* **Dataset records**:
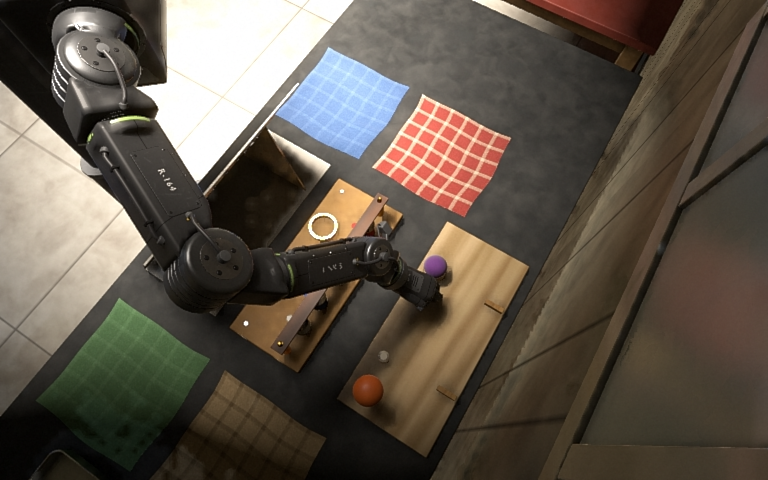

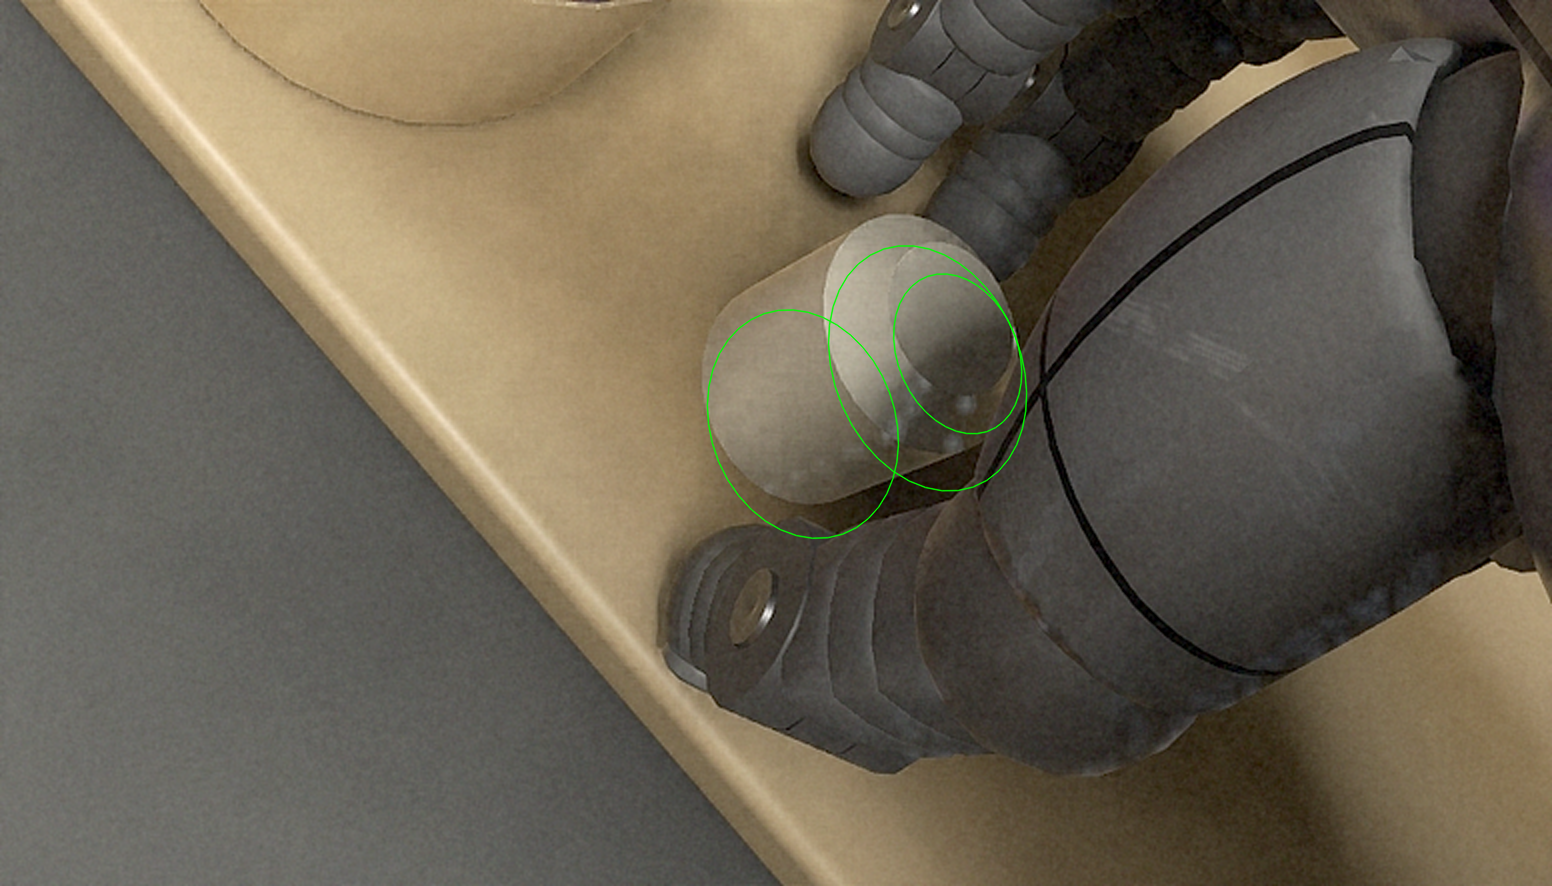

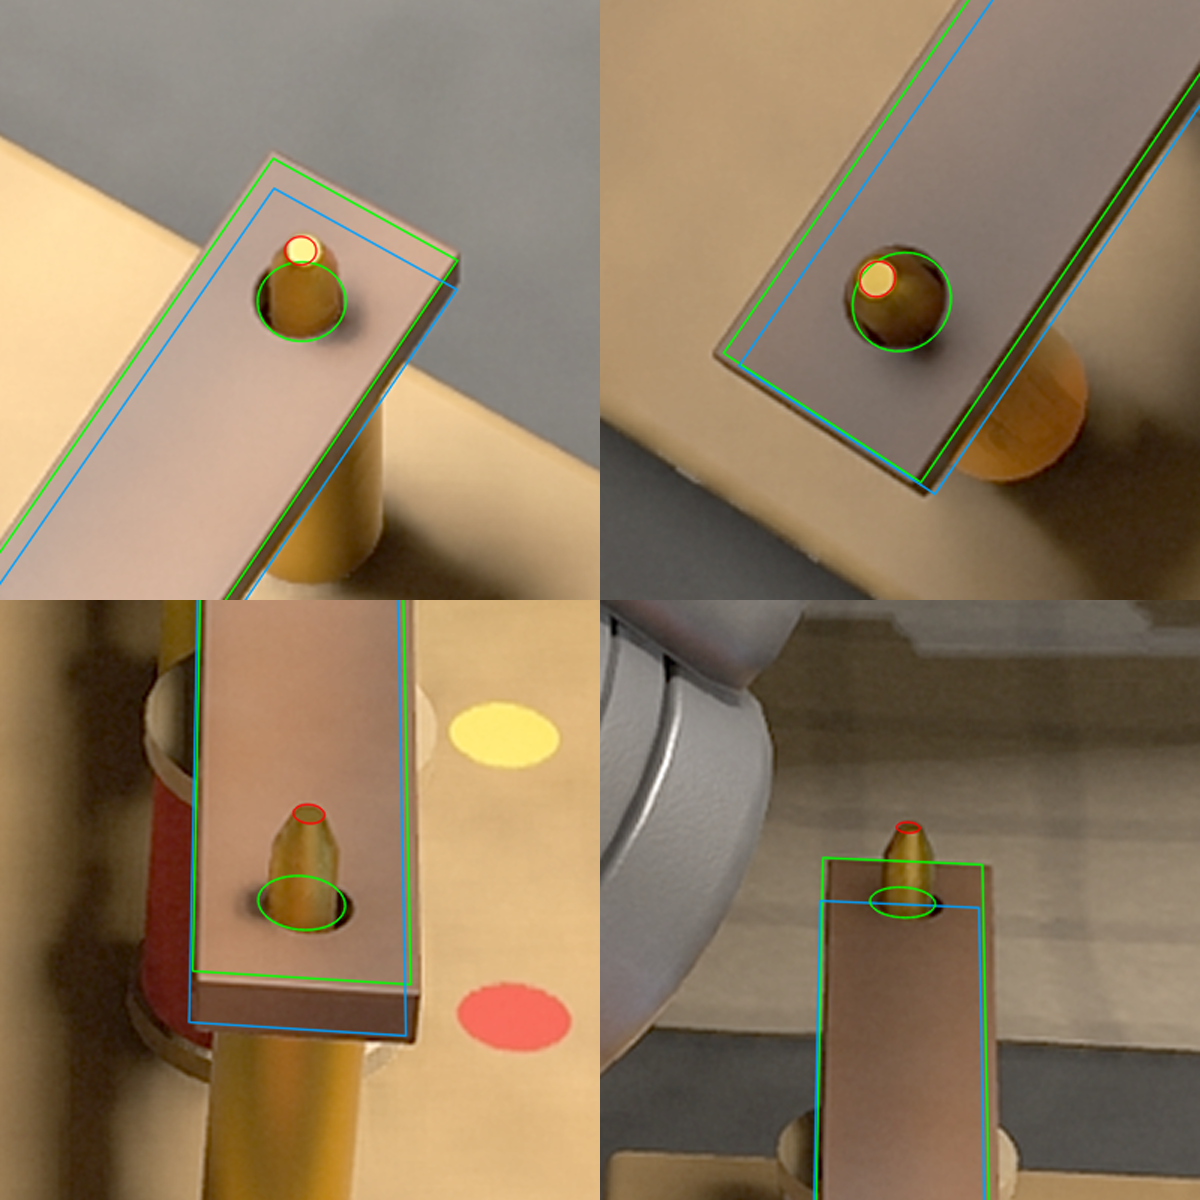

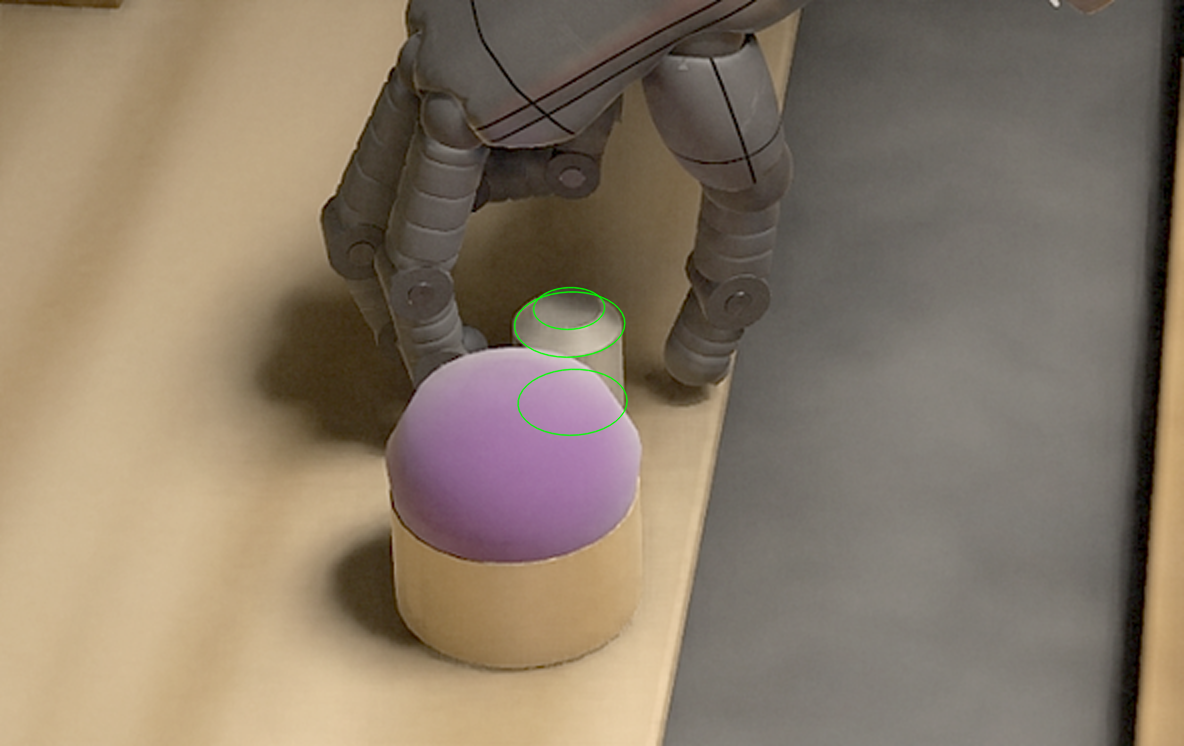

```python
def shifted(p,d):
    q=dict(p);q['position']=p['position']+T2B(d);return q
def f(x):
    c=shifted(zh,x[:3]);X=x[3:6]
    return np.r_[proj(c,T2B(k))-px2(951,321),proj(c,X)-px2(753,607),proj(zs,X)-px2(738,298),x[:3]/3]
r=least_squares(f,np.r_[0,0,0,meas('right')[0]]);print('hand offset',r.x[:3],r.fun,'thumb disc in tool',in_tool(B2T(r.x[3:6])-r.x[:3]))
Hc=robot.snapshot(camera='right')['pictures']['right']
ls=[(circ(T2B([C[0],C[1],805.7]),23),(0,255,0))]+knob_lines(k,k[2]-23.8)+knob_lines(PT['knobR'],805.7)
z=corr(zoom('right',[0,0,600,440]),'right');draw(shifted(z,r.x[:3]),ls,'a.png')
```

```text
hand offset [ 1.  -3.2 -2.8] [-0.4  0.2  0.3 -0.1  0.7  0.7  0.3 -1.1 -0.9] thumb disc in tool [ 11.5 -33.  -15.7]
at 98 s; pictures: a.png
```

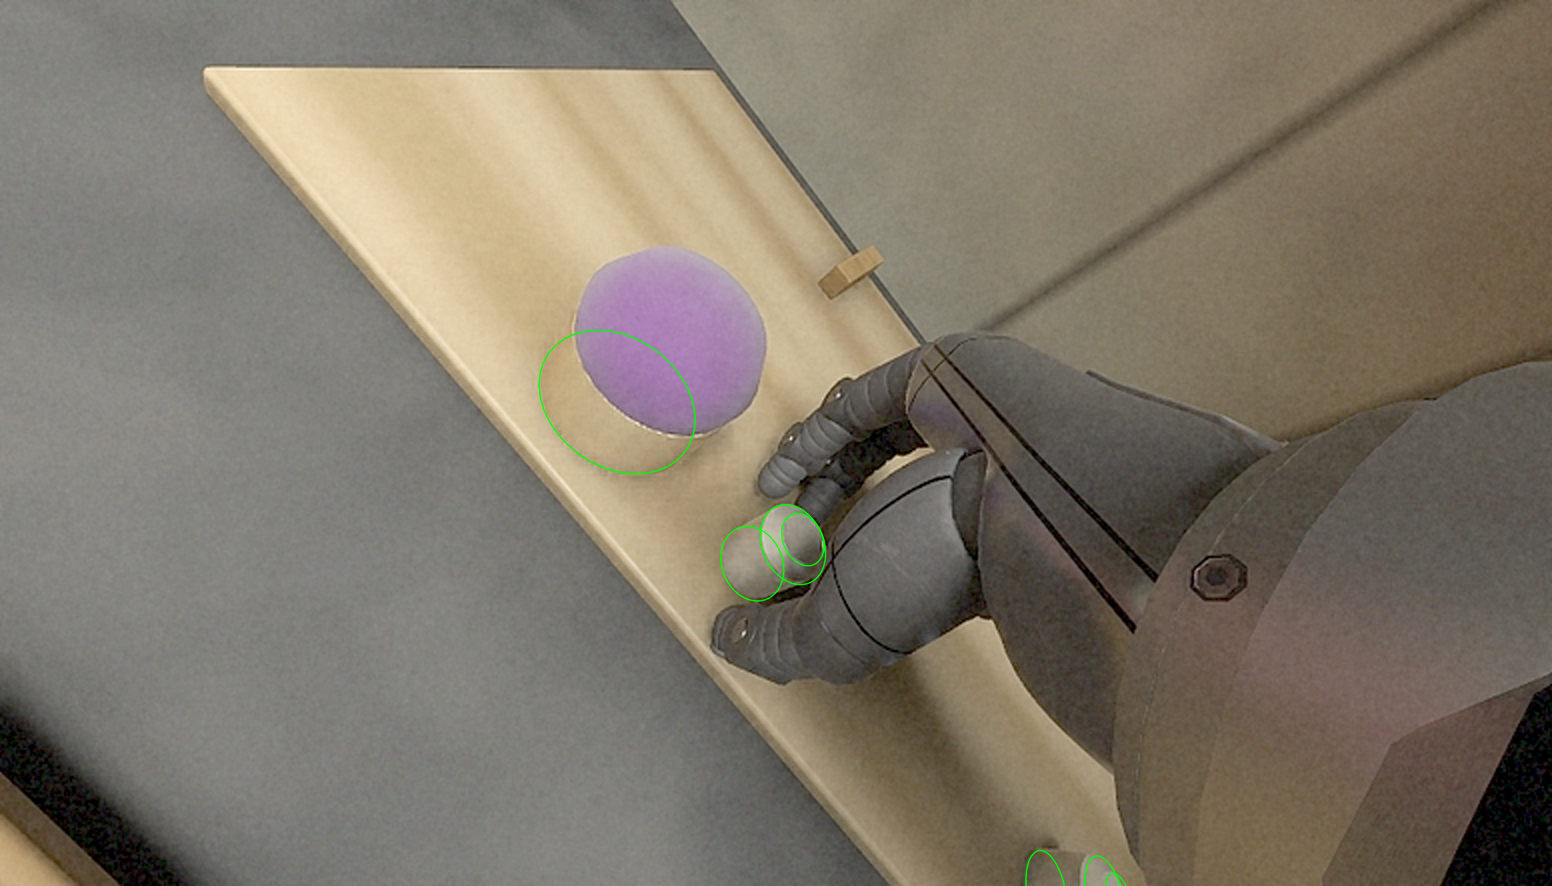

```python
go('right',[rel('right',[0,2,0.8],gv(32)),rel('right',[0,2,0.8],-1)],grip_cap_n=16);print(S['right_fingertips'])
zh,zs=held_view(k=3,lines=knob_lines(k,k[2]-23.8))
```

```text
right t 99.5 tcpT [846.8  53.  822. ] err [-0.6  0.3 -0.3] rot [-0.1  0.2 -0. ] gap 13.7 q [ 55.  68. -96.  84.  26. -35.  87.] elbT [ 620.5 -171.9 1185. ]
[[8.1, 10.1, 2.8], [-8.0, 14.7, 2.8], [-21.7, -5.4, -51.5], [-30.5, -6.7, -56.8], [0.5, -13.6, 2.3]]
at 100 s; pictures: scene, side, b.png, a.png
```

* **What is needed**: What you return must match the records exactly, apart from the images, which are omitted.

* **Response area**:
```python
def shifted(p,d):
    q=dict(p);q['position']=p['position']+T2B(d);return q
def f(x):
    c=shifted(zh,x[:3]);X=x[3:6]
    return np.r_[proj(c,T2B(k))-px2(951,321),proj(c,X)-px2(753,607),proj(zs,X)-px2(738,298),x[:3]/3]
r=least_squares(f,np.r_[0,0,0,meas('right')[0]]);print('hand offset',r.x[:3],r.fun,'thumb disc in tool',in_tool(B2T(r.x[3:6])-r.x[:3]))
Hc=robot.snapshot(camera='right')['pictures']['right']
ls=[(circ(T2B([C[0],C[1],805.7]),23),(0,255,0))]+knob_lines(k,k[2]-23.8)+knob_lines(PT['knobR'],805.7)
z=corr(zoom('right',[0,0,600,440]),'right');draw(shifted(z,r.x[:3]),ls,'a.png')
```

```text
hand offset [ 1.  -3.2 -2.8] [-0.4  0.2  0.3 -0.1  0.7  0.7  0.3 -1.1 -0.9] thumb disc in tool [ 11.5 -33.  -15.7]
at 98 s; pictures: a.png
```


```python
go('right',[rel('right',[0,2,0.8],gv(32)),rel('right',[0,2,0.8],-1)],grip_cap_n=16);print(S['right_fingertips'])
zh,zs=held_view(k=3,lines=knob_lines(k,k[2]-23.8))
```

```text
right t 99.5 tcpT [846.8  53.  822. ] err [-0.6  0.3 -0.3] rot [-0.1  0.2 -0. ] gap 13.7 q [ 55.  68. -96.  84.  26. -35.  87.] elbT [ 620.5 -171.9 1185. ]
[[8.1, 10.1, 2.8], [-8.0, 14.7, 2.8], [-21.7, -5.4, -51.5], [-30.5, -6.7, -56.8], [0.5, -13.6, 2.3]]
at 100 s; pictures: scene, side, b.png, a.png
```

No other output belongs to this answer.